The result is what GitHub's own engineering blog describes as a database optimized specifically for source code — one that uses short-lived processes, relies on filesystem persistence rather than in-memory caching, and leverages the object graph structure to answer questions like "give me the state of this file at this commit" with remarkable efficiency.

One more thing that trips people up: a branch in Git is just a file. Literally a 41-byte text file inside .git/refs/heads/ that contains the SHA-1 hash of the commit that branch currently points to. When you commit to a branch, Git writes the new commit object, then updates that 41-byte file with the new hash. That's it. That's why creating and deleting branches in Git is instant and cheap — you're just creating and deleting tiny text files.

And here's the thing that blows people's minds when they first understand it: Git doesn't store diffs between commits. It stores complete snapshots every single time. The space efficiency comes from the content-addressable deduplication — unchanged files just get the same hash referenced again, adding no new storage. Git also uses packfiles that apply delta compression across the object store to reduce disk usage further. But the mental model is snapshots, not diffs.

That's Git. Now let's talk about what it takes to build a platform on top of it.

Building a GitHub Is Actually Insanely Hard

Here's something that I don't think gets said enough: Git and GitHub are not the same thing. Git is the version control system — the protocol, the data model, the CLI. GitHub is a hosted platform built on top of Git. And building the platform is an entirely different engineering problem from building the VCS.

When GitHub launched in 2008, the core product was relatively simple: take Git repositories, host them on a server, and give developers a web interface to browse them and manage access. That already involves non-trivial challenges — storing and serving repository data at scale, managing authentication, handling concurrent pushes without corrupting repos. But that's just the beginning.
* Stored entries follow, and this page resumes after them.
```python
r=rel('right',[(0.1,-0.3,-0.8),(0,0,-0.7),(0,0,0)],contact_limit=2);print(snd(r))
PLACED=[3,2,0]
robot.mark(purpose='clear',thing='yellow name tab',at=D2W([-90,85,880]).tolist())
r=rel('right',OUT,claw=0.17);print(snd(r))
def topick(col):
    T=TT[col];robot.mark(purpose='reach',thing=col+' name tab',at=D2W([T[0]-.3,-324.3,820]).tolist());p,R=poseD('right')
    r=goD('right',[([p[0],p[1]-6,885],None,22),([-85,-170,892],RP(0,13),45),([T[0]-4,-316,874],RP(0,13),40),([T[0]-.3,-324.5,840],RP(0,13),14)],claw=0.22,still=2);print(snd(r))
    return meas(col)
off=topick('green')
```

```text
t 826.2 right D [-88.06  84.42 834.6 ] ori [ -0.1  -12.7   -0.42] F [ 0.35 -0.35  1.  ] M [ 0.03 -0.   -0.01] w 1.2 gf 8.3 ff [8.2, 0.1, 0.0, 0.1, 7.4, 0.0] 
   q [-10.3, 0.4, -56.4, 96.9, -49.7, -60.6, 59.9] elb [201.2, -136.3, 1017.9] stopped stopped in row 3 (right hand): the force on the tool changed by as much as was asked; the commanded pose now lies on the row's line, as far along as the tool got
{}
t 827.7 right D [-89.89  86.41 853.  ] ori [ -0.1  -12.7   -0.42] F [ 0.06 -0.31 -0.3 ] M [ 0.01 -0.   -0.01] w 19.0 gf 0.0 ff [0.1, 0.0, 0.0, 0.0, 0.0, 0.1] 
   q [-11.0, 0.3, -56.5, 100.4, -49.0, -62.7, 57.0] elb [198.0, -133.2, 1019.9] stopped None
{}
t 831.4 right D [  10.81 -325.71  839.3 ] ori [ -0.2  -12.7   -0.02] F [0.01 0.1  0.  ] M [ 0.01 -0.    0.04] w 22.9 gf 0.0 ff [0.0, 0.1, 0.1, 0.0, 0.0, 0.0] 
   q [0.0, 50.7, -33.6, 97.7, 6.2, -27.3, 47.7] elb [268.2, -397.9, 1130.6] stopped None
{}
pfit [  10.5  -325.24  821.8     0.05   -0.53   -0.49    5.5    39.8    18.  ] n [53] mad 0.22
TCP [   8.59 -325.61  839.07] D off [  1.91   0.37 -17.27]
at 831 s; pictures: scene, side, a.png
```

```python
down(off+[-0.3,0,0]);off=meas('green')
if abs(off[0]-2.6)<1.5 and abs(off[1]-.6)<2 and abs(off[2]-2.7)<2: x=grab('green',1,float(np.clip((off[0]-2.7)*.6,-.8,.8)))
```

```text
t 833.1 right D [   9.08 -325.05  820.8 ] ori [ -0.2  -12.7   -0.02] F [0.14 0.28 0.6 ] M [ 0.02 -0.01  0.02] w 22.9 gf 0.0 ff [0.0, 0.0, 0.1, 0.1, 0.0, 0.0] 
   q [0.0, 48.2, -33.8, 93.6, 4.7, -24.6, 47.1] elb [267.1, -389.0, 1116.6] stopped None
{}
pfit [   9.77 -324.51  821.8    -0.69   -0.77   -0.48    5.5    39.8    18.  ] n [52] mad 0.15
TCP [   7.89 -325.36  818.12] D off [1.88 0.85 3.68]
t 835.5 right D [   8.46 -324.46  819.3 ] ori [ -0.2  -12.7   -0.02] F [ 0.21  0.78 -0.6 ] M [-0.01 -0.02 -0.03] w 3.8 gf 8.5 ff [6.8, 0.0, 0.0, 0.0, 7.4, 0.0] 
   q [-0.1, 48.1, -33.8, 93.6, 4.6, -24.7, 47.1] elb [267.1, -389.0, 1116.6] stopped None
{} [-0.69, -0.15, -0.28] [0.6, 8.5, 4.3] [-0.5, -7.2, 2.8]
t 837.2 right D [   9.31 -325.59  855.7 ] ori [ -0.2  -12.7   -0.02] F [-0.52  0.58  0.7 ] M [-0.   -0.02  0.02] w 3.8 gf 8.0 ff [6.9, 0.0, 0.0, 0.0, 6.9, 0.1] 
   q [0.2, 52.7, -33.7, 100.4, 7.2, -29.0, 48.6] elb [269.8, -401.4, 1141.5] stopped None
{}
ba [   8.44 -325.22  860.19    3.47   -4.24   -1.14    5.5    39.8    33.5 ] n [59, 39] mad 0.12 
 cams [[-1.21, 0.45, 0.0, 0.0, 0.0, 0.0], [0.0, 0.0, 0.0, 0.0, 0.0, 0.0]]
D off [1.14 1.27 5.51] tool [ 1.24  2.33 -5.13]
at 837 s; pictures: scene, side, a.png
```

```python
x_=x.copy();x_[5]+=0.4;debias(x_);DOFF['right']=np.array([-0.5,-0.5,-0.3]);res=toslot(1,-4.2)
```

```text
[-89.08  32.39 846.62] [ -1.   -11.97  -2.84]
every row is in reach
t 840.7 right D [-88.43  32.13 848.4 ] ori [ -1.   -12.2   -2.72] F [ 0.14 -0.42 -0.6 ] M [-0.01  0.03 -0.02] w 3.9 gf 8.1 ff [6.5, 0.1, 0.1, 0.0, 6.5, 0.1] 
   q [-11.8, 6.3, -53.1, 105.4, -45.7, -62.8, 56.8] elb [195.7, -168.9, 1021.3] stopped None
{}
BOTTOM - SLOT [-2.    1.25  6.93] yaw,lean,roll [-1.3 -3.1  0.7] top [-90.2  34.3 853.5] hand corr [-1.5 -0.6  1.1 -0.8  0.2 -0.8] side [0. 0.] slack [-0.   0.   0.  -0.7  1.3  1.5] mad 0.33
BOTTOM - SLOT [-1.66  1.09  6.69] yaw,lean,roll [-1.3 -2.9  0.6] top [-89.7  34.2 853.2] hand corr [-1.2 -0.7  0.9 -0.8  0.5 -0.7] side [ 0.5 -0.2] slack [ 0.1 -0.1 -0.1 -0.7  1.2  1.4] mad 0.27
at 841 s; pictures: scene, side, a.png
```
What GitHub actually is today is a platform that encompasses:

Object storage at planetary scale. GitHub hosts well over 300 million repositories. Every push, every pull request, every CI/CD artifact needs to be stored reliably. The storage backend isn't just "files on a hard drive" — it's a massively distributed system with redundancy, replication, and fast retrieval.

Access control and authentication. Repository permissions need to work correctly across teams, organizations, and individual contributors. Fine-grained access control means a developer can have read access to one part of a monorepo but not another. SSH key management, OAuth flows, personal access tokens, GitHub Apps — this is its own significant engineering surface area.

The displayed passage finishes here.